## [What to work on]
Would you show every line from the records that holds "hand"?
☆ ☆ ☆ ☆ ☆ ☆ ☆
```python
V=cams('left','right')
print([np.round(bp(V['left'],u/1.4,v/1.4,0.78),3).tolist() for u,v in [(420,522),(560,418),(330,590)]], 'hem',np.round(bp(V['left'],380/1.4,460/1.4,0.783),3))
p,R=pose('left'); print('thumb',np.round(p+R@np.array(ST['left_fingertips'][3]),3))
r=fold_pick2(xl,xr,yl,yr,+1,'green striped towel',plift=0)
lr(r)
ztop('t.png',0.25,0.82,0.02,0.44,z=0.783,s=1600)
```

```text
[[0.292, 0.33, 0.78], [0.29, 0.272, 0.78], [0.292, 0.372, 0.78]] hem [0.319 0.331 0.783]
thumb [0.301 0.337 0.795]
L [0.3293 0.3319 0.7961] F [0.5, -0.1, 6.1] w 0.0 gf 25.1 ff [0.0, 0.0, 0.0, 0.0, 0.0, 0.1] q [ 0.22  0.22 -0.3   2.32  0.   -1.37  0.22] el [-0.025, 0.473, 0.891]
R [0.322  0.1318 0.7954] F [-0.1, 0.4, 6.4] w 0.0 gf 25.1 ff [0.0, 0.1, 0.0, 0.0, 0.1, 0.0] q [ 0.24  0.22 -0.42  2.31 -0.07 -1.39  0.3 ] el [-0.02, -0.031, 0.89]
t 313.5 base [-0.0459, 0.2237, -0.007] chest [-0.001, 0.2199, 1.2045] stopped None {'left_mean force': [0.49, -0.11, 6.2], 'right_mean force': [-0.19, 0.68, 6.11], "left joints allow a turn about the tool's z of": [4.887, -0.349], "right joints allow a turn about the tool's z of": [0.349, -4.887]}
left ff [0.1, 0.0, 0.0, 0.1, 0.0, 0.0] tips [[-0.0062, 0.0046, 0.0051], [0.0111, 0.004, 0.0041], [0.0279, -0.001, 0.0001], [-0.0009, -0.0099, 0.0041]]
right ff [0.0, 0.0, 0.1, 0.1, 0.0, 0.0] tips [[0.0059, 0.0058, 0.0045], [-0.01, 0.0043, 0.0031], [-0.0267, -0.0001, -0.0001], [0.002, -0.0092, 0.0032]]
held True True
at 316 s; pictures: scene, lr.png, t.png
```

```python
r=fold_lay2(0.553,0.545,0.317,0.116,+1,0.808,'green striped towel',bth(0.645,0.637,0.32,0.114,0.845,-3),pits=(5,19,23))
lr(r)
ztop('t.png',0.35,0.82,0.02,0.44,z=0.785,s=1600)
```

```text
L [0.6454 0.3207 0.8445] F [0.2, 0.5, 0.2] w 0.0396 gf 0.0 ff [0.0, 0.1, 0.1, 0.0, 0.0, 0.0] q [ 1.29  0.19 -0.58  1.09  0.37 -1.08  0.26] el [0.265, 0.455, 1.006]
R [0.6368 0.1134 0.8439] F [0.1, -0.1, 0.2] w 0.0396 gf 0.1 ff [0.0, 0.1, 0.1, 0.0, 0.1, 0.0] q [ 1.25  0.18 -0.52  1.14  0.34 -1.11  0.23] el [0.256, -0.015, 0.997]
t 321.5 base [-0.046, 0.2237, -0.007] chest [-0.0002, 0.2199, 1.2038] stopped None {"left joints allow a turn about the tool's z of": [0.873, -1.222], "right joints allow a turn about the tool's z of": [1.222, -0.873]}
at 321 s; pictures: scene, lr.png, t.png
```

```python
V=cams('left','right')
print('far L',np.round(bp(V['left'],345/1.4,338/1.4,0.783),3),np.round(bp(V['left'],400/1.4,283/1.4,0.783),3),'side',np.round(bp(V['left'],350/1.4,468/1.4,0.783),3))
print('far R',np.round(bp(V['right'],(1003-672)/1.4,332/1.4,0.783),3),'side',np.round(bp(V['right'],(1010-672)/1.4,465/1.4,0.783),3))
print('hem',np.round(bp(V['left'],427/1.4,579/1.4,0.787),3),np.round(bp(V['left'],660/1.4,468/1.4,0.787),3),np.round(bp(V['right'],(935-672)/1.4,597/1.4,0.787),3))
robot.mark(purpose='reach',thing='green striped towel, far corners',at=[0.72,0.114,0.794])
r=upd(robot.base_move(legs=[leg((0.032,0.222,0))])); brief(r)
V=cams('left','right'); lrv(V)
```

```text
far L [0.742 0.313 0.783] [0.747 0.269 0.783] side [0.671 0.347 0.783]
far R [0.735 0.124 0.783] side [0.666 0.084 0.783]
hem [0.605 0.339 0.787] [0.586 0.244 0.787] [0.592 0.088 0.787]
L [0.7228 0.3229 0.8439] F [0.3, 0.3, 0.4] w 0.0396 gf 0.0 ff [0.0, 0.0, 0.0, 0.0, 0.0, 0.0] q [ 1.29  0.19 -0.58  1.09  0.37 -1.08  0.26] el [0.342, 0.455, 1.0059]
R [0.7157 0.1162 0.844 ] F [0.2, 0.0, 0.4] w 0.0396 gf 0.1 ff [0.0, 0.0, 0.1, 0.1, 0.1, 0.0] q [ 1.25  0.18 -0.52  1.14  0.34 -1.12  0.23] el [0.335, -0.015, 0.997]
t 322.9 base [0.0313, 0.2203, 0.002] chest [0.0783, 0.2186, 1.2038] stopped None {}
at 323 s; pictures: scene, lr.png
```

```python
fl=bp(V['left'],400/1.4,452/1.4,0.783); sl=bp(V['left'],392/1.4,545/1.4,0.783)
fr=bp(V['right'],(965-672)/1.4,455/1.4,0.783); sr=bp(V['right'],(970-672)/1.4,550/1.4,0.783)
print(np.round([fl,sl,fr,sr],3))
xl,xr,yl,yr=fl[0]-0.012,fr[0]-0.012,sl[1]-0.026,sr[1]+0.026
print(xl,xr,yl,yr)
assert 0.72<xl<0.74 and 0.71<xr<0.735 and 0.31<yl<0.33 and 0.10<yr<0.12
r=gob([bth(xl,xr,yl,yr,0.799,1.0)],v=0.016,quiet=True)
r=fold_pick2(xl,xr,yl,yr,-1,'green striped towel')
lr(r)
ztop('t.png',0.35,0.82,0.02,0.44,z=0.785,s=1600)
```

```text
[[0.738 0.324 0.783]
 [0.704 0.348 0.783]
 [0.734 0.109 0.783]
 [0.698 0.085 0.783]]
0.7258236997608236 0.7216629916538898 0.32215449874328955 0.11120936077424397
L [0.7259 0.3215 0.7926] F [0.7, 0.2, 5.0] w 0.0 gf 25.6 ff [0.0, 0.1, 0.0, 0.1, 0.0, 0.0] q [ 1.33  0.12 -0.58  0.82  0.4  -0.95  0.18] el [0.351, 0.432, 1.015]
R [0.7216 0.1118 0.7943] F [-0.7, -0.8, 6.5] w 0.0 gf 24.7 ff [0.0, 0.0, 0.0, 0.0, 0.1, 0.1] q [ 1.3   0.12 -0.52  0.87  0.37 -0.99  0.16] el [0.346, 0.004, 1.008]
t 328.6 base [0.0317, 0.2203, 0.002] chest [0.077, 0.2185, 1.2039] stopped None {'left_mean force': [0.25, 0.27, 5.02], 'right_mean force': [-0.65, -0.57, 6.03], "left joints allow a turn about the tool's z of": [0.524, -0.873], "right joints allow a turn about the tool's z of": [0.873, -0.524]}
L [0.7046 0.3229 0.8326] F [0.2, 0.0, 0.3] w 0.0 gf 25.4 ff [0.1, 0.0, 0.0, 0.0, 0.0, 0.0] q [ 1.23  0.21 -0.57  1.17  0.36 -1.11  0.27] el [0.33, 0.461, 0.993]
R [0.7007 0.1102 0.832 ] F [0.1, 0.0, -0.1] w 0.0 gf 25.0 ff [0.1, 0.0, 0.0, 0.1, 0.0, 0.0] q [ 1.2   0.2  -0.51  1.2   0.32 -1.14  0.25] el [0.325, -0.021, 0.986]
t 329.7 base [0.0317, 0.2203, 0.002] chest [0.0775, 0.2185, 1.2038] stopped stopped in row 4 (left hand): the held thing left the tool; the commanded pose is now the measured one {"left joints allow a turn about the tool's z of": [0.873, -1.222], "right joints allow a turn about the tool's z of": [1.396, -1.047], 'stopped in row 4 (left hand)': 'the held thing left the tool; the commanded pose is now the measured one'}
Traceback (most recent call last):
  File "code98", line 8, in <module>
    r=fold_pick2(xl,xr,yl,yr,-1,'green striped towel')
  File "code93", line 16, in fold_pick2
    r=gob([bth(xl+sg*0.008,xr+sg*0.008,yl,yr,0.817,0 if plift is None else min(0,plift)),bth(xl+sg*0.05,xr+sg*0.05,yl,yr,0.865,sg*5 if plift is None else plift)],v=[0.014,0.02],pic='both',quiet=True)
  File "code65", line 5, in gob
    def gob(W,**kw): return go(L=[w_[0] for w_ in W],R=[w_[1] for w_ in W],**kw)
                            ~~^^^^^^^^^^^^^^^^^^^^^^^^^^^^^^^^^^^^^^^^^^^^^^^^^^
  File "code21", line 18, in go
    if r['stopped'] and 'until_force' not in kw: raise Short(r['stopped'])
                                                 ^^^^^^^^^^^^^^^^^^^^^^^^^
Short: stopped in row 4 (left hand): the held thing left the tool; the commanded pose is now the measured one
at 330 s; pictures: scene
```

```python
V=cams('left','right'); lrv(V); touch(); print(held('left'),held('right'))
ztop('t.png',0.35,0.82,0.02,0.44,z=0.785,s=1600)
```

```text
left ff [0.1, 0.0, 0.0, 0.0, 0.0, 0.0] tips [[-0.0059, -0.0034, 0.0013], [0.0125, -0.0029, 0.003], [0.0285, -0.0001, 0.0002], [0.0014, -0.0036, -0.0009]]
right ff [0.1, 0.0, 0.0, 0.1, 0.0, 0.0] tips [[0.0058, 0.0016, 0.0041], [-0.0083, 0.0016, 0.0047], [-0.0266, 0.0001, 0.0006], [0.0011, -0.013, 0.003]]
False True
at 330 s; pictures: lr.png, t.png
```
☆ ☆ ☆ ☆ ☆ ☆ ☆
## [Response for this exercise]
t 329.7 base [0.0317, 0.2203, 0.002] chest [0.0775, 0.2185, 1.2038] stopped stopped in row 4 (left hand): the held thing left the tool; the commanded pose is now the measured one {"left joints allow a turn about the tool's z of": [0.873, -1.222], "right joints allow a turn about the tool's z of": [1.396, -1.047], 'stopped in row 4 (left hand)': 'the held thing left the tool; the commanded pose is now the measured one'}
Short: stopped in row 4 (left hand): the held thing left the tool; the commanded pose is now the measured one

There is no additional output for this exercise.